Yahoo!7’s surprise $40 million acquisition of group buying site Spreets has set tongues wagging in internet and media sectors, with most observers asking the same question: Has Yahoo!7 overpaid for what is basically a start-up?
Clearly, the group buying phenomenon is growing rapidly around the world and Australia is no exception. There are more than a dozen general sites, offering deals on everything from restaurants and beauty treatments to cave diving adventures and gym memberships, plus niche sites targeting specific products (such as wine) and geographic areas (such as regional centres).
Late last year, the group buying sector came to prominence when Google was rumoured to have offered $6 billion to buy US-based group buying pioneer Groupon. Although that deal was rejected, Groupon went on to raise almost $1 billion in capital in early January.
Spreets is clearly one of the leaders in the Australian market. Yesterday it revealed that it has 500,000 people on its email database and has sold about 274,000 coupons in nine months of operations.
But many observers have suggested $40 million for a company that has been actively selling for less than a year is a very big price.
However, some back-of-the-envelope analysis by SmartCompany – with the help of a few industry insiders – suggests that Yahoo!7 has got a reasonable deal.
In fact, one industry insider even says the media company may have picked up a bargain.
Spreets gave some insight into its financials yesterday what it said that revenue was running at $4 million a month.

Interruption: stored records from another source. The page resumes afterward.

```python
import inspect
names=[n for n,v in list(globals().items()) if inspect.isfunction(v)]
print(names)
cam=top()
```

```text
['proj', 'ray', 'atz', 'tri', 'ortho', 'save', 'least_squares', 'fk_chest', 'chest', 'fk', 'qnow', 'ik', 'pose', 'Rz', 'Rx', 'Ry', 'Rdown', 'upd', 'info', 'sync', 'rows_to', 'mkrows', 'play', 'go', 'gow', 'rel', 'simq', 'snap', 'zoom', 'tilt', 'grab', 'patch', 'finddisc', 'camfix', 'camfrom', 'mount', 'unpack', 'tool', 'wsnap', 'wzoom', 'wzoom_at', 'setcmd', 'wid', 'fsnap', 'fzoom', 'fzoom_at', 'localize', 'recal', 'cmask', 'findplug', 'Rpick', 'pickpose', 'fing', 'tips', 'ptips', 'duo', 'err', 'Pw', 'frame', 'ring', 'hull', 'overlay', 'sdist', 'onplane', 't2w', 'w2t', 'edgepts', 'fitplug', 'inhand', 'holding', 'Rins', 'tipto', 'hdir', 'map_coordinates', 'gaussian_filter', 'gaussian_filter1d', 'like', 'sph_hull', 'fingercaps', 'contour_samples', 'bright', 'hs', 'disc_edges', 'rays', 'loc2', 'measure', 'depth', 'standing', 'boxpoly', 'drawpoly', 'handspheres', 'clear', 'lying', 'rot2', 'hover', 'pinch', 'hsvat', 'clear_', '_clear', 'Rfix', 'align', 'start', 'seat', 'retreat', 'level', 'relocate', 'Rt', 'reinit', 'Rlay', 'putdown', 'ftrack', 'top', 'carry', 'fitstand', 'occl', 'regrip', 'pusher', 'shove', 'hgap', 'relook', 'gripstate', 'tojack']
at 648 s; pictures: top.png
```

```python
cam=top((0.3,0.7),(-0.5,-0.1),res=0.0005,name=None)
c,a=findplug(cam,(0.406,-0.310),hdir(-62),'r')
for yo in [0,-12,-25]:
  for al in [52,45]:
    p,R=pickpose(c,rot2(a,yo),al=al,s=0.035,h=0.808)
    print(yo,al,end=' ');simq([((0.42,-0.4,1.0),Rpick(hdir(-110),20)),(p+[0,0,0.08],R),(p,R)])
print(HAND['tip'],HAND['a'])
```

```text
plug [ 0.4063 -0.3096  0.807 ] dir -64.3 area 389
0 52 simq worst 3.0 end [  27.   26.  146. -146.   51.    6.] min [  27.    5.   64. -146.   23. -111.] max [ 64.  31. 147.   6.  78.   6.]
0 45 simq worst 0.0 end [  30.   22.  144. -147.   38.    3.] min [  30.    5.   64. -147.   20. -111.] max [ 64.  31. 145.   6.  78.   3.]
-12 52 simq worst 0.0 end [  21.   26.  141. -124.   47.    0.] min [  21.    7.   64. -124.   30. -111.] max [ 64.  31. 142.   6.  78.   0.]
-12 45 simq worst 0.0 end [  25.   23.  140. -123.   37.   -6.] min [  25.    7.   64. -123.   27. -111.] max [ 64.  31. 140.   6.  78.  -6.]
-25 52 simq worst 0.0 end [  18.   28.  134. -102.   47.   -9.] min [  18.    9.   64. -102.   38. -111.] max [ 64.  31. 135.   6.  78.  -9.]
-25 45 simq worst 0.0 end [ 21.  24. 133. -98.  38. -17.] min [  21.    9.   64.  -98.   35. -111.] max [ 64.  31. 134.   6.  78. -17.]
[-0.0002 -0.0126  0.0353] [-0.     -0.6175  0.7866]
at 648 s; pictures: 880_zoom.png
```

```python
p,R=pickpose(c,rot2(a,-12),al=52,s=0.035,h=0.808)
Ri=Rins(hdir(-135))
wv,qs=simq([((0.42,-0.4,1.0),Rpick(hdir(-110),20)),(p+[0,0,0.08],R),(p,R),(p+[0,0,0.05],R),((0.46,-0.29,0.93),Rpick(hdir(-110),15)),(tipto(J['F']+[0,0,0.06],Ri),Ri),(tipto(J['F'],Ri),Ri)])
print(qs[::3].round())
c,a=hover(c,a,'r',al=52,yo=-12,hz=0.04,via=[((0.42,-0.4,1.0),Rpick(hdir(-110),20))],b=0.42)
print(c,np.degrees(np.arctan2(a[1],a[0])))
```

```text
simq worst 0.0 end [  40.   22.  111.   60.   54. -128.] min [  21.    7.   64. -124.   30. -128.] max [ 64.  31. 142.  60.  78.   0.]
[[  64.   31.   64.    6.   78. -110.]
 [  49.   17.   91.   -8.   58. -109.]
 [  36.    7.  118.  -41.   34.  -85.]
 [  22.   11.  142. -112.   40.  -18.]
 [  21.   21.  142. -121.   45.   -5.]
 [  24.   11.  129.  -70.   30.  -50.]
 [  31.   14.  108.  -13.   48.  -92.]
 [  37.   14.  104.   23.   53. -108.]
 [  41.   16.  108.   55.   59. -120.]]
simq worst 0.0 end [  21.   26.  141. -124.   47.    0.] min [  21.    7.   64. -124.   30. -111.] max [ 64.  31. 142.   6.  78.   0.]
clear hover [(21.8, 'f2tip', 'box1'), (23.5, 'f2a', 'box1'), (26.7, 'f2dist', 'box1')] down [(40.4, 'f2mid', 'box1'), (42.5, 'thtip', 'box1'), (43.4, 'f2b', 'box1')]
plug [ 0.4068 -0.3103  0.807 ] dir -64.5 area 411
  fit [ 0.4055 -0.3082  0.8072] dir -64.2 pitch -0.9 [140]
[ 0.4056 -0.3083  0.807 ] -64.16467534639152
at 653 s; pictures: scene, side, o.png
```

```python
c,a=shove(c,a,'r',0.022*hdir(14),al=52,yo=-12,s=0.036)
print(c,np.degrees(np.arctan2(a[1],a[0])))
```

Although this is presumably growing, if we annualise that, we are looking at revenue of $48 million a year.
However, that is gross revenue, which must be shared between the business offering the deal and the group buying websites. The split between the parties is different at each group buying website – it can range from the group buying site getting 10% of all revenue generated to 50% – but sources suggest Spreets aims for a 30% cut of revenue generated on most deals.
Assuming this conservative figure, Spreet’s share of that $48 million gross revenue is about $14.4 million.
From there, we need to take out costs, which include sales staff, administration, website and data costs and database acquisition.
However, margins are said to be quite healthy – as much as 70%, depending on the size of the sales team employed. Even if we use a more conservative figure of 50%, Spreets profit could be as high as $7 million a year.
But there is a caveat – industry insiders say the relatively large amount spent on database acquisition during the start-up phase means it is unlikely that any of the group buying sites are profitable right at the moment.
If Spreets can generate profits of around $7 million a year, and if it can continue to grow, then Yahoo!7’s deal makes good business sense. Indeed, one competitor told SmartCompany he thought the business would be worth $60-70 million based on its leadership position.
But can Spreets continue its stunning early success? While the industry is growing rapidly at present, and the group buying sites are still to win large businesses over, competition is intense and barriers to entry are very low.
Yahoo!7 will need to throw its support behind Spreets with advertising campaigns to drive customer acquisition, while Spreets’ sales teams will be looking to boost both the number of deals it is doing and its geographic coverage.
If Spreets can keep its growth going, then Yahoo!7 will have bought an excellent platform for growth in an emerging sector.